The treasury department and treasurer Joe Hockey have signalled two separate approaches to taxing the likes of Facebook and Google, with Hockey going hard, but a discussion paper on tax circulated outlining a more gentle approach.
The treasury released its Re:Think white paper on taxation on Monday, as discussion on the tax status of large multinational companies such as Facebook, Google, and more recently Netflix, continues to garner headlines.
The treasury, in its discussion paper, said a carrot and stick approach would be the best way to ensure more income would stay in the country instead of going offshore.
“For multinational companies, a lower corporate tax rate would reduce the incentive for tax planning and profit shifting from Australia,” the paper read.
“This would potentially reduce the revenue that is lost to tax planning and allow the resources devoted to tax planning and compliance activities to be used more productively in the economy.”
However, it also flagged potential problems in the move, and treasurer Joe Hockey has been more strident in his commentary around multinational companies.
“I see people who do not pay the legitimate level of tax in Australia as thieves. It means you pay more tax than you should, and I think that's unfair. That's unfair. So, we're on to it, and there's more action to come," Hockey was quoted by the Australian Financial Review as saying.
It is thought the Australian government could be looking at the UK's diverted profits tax as a guide to its own action. In the UK, multinational companies are taxed a 25% tax rate on profits declared overseas but accrued locally.
This is above the 21% tax rate standard in the UK.
Communications minister Malcolm Turnbull had previously flagged charging the likes of Facebook and Google GST on advertising revenue raised in Australia.
“The Australian media industry is under enormous pressure from online platforms, notably Facebook and Google,” Turnbull said.

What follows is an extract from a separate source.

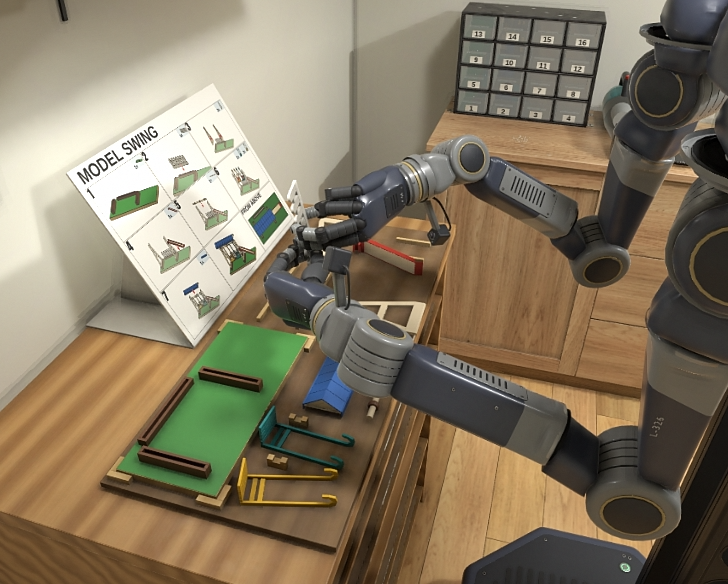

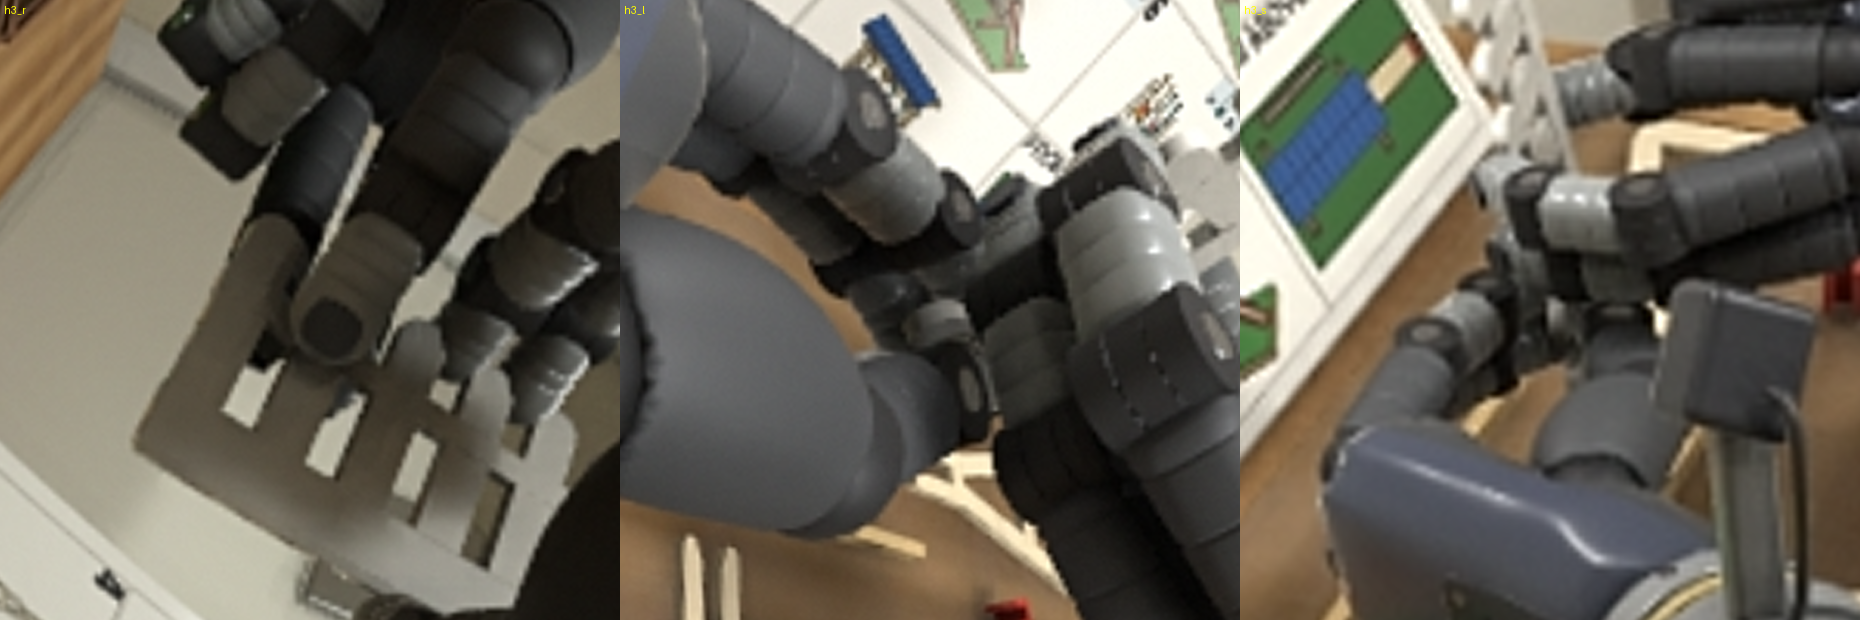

“The modest amounts of company tax both companies pay in Australia has been a matter of great concern … internet age companies should be taxed in a matter that delivers a fair return to the countries where they make most of their money.”
As reported by AdNews earlier this month, US subscription video on demand platform Netflix is not charging GST on subscriptions, as it is not obligated to do so under Australian law.
The lack of GST means it is able to offer the cheapest subscription rate out of its main rivals, Stan and Presto, which both charge GST on subscriptions.
Facebook, Google, and Yahoo have previously declined to comment on their tax arrangements on Australia, and whether they were worried about the government's increasing rhetoric on the issue.
They also said that they had not been in talks with the government or treasury officials on its intentions.
However, the AFR noted that Australian Tax Office officials had been embedded within the organisations to figure out how they operate.
The mooted tax crunch has the potential not only to affect larger companies such as Facebook and Google, but also the slew of overseas tech companies pouring into Australia, targeting the advertising industry.
One such company, AdRoll, said it was unconcerned by the comments made by Hockey and a move to crackdown on the tax arrangements of multinational companies, as it was confident it was compliant with tax laws.
“We have advice from and work closely with local and international lawyers and accountants to ensure that we are operating inline with current legislation,” managing director Ben Sharp said.
“AdRoll is incorporated in Australia and compliant with all relevant tax laws and legislation.”
It also denied that any tax changes would affect its investment in Australia.
“Our investment into this market is not influenced by potential changes in tax legislation. We see a large opportunity in the Australian market and have invested in response to that,” Sharp said.
Other ad tech companies are thought to be weighing up their responses before commenting.